Nach Rücktritt aus DFB-Elf Hoeneß geht auf Özil los: "Er ist ein Alibi-Kicker"

, aktualisiert am 23.07.2018 - 22:00 Uhr
Bayern-Präsident Uli Hoeneß schießt gegen den zurückgetretenen Mesut Özil. Foto: dpa

Bayerns Präsident Uli Hoeneß kritisiert den ehemaligen DFB-Spieler: "Sportlich hat Özil seit Jahren nichts in der Nationalmannschaft verloren." Eine Reaktion von Özils Berater Erkut Sögüt kommt bald.

 

München - Er wolle ruhiger werden, hieß es kürzlich über Uli Hoeneß, weiter in den Hintergrund rücken beim FC Bayern, und Sportdirektor Hasan Salihamidzic als neuen starken Mann wachsen lassen. Seit Montagmorgen weiß man, dass Präsident Hoeneß immer noch der Alte ist.

Der Rücktritt von Mesut Özil ließ Hoeneß am Terminal 1, Abschnitt F, des Münchner Flughafens aber mal so richtig explodieren. "Ich bin froh, dass der Spuk vorbei ist. Der hat seit Jahren einen Dreck gespielt. Den letzten Zweikampf hat er vor der WM 2014 gewonnen. Und jetzt versteckt er sich und seine Mist-Leistung hinter diesem Foto. Sportlich hat Özil seit Jahren nichts in der Nationalmannschaft verloren", feuerte Hoeneß vor dem Abflug der Bayern nach Philadelphia in Richtung Özil. Der sei für ihn "seit vielen Jahren ein Alibi-Kicker, der der deutschen Mannschaft überhaupt nicht geholfen hat".

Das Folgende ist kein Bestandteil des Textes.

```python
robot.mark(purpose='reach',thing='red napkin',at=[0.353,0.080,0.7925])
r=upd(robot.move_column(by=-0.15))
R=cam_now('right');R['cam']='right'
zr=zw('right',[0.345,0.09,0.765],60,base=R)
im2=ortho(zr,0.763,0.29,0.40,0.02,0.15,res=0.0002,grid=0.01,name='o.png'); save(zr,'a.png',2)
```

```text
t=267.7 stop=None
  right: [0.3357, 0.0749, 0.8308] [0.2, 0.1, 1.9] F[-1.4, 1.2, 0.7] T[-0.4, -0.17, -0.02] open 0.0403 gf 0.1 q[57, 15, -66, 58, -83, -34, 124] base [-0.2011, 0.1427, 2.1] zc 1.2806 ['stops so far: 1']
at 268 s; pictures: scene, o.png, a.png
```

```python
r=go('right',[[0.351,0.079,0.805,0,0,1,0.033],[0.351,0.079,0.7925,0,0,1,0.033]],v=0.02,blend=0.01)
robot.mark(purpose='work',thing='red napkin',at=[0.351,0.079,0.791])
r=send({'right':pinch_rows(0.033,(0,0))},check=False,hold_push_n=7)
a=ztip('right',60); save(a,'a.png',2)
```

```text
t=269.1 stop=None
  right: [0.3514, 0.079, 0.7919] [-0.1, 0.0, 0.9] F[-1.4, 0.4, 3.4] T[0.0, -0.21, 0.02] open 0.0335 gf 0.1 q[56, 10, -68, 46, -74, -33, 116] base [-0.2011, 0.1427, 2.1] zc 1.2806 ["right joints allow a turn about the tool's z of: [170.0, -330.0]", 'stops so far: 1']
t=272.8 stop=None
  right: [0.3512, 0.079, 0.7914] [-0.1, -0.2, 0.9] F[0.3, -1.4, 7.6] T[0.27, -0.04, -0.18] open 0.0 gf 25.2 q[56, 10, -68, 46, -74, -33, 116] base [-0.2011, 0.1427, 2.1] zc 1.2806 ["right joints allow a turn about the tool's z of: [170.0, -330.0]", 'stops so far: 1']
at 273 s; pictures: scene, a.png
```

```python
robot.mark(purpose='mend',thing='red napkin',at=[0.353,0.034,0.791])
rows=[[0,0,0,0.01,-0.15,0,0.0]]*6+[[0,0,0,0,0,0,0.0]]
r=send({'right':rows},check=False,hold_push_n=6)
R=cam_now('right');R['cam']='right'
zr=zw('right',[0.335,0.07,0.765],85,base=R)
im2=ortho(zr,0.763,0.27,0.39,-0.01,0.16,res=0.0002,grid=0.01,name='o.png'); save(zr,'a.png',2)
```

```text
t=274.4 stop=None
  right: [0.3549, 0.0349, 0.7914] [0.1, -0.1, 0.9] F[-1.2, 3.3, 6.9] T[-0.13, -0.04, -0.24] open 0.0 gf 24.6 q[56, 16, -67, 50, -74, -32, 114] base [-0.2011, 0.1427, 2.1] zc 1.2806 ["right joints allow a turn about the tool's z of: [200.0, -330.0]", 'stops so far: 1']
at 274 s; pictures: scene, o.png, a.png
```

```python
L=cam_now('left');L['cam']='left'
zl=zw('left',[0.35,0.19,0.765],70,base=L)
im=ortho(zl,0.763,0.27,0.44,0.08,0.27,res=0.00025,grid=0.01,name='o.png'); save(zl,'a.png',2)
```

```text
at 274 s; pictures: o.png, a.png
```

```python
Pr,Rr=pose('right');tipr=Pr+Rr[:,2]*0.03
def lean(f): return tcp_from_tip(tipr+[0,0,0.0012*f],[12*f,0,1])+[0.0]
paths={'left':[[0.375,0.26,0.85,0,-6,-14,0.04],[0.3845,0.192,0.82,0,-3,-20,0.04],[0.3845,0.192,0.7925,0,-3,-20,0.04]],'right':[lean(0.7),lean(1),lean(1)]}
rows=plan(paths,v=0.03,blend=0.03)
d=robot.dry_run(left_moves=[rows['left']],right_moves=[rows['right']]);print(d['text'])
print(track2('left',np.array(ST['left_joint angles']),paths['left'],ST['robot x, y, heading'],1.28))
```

Özil-Berater reagiert prompt auf Hoeneß-Kritik

Für den Neuanfang der deutschen Nationalmannschaft sei es "wunderbar, dass er jetzt endlich aufhört". Hoeneß poltert weiter: "Schon bei der WM 2014 war er ein reiner Mitläufer und kurz davor, rauszufliegen. Die anderen haben ihn durch das Endspiel gezogen. Es ist noch keiner auf die Idee gekommen, den mal sportlich zu hinterfragen. Der hat sich jetzt schön hinter der ganzen Erdogan-Geschichte verstecken können. Das ist doch die ganze Sauerei." (Lesen Sie hier: So reagiert Boateng auf den Özil-Rücktritt)

Ein klassischer Uli. Noch bevor Hoeneß Platz genommen hatte auf seinem Sitz in der Business-Class, waren seine Aussagen in der Welt. Über die Online-Dienste, die der Bayern-Präsident zuletzt ja so stark kritisiert hatte.

Eine Reaktion von Özils Berater Erkut Sögüt kam bald, er unterstellte Hoeneß beim Internetportal "goal.com" ein Ablenkungsmanöver "vom eigentlichen Thema, dem Rassismus und der Diskriminierung". Durch seine "dummen Aussagen" sei Hoeneß "nicht nur eine Schande für sich selbst, sondern für Bayern München und die Leute in Deutschland".

Aber Hoeneß wusste natürlich, was seine Worte für eine Sprengkraft haben würden: Seine Attacke war eine gezielte.

Uli Hoeneß: Kritik an Özil - und am DFB

Die Entwicklung, dass Spieler sich immer häufiger über ihre Social-Media-Auftritte definieren, missfällt Hoeneß in höchstem Maße. "Seine 35 Millionen Follower-Boys, die es in der wirklichen Welt nicht gibt, kümmern sich darum, dass Özil überragend gespielt hat, wenn er einen Querpass an den Mann bringt", schimpfte Hoeneß. "Die Entwicklung in unserem Land ist eine Katastrophe. Man muss es mal wieder auf das reduzieren, was es ist: Sport." (Lesen Sie hier: Das ist die Reaktion des DFB auf den Özil-Rücktritt)

Es sollte wohl auch ein Zeichen sein an die Bayern-Stars, sich künftig wieder mehr auf den reinen Sport zu konzentrieren. Aber diese Entwicklung wird nicht aufzuhalten sein. Gleichwohl bedeuten Hoeneß' Worte nicht nur Kritik an Özil – sondern auch am DFB, der in Person von Bundestrainer Joachim Löw in den vergangenen Jahren an Özil festgehalten hatte. Scheinbar zum Missfallen des Bayern-Oberhauptes.

Zuletzt hatte bereits Bayerns Vorstandsboss Karl-Heinz Rummenigge die Führung des DFB scharf attackiert: "Mir fehlt da ein bisschen im Moment einfach die klare professionelle Handhabung der Krisenbewältigung. Es wundert mich allerdings auch nicht, weil der DFB ist eigentlich nur noch durchsetzt von Amateuren", sagte er.